What conclusion they arrived at Tom did not know, but when his uncle
came back he told him he might go to bed, and that he should go with
him to the warehouse in the morning, and see what he could find out
there that would throw light upon his doings.

Tom heard now that some lad had been robbing his master to pay his
betting debts to this Jack, and at last some marked money was paid to
him, and the very shilling Tom had given to his uncle for the gloves
was part of this marked money.

[Illustration]



[Illustration]

CHAPTER VIII.

CONCLUSION.

TOM kept up an appearance of not caring for anything the policeman had
said, so long as he was in the presence of his uncle and aunt, but as
soon as he got up to his own room all his courage forsook him, and he
burst into tears, and cried softly to himself for nearly an hour after
he got into bed.

He was beginning to dread these restless nights with their hideous
dreams, and he knew this would be, as others had been, a terror and
a torment until morning came, and what awaited him in the morning he
dreaded to think.

In the morning he found his uncle was fully determined to carry out his
intention of going with him to the City, and speaking to Mr. Phillips
of what had happened, and the two started out together.

Very little had been said at breakfast time, and the two walked
silently along the road, for Mr. Flowers had made up his mind not to
appeal to Tom's better feelings any more.
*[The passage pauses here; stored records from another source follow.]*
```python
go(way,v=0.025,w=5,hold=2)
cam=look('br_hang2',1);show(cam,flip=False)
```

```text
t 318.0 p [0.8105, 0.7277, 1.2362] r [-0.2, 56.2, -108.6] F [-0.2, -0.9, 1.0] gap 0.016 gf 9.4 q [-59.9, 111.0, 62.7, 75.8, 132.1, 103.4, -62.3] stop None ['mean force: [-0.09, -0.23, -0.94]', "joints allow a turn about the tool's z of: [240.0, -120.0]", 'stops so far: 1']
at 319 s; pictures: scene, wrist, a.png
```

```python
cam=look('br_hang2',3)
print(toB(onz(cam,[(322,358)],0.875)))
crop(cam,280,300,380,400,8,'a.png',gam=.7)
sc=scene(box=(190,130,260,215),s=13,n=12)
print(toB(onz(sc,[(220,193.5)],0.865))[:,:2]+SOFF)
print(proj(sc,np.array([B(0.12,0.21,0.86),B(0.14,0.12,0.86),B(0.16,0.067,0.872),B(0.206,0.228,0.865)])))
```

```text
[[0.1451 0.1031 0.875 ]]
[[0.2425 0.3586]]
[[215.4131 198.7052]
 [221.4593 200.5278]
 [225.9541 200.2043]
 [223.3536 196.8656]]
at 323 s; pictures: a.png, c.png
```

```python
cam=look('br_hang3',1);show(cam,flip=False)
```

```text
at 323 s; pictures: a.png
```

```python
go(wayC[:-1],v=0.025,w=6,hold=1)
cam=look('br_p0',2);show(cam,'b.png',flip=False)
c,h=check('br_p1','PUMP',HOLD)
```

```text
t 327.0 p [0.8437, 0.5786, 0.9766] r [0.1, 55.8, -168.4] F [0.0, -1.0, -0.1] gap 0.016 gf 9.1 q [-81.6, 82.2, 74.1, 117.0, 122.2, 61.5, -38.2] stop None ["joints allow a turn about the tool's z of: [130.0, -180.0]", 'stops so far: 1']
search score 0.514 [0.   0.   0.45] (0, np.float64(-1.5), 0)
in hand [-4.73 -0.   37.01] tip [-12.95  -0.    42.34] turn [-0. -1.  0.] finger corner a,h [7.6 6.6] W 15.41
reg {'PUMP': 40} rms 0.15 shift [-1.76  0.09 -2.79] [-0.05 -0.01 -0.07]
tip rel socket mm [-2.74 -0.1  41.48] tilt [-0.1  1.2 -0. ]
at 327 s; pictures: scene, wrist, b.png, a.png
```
In point of fact, since he
had talked the matter over with his wife, and heard all she had to say,
he had come to the conclusion that his nephew was very little better
than this Jack himself, and that he had been altogether deceived in him.

They had walked some distance towards the City, when all at once Tom
heard his name called, and looking round he saw Bob Ronan running
towards him, and flourishing a red handkerchief, the one he had lost
the previous day.

"I didn't know it had got money in it," roared Bob, as he came panting
along, quite oblivious of the presence of Tom's uncle until he came up
to them, and then he started with open mouth, as Mr. Flowers turned
round, and holding out his hand said, in a severe tone, "You give me
that handkerchief, my man."

Bob looked from one to the other and saw that things had gone wrong
with his friend somehow, and thought his own love of fun might have
caused the trouble.

"I hope you ain't angry with Tom because he lost this money, sir," he
said, looking hard at Tom as he spoke.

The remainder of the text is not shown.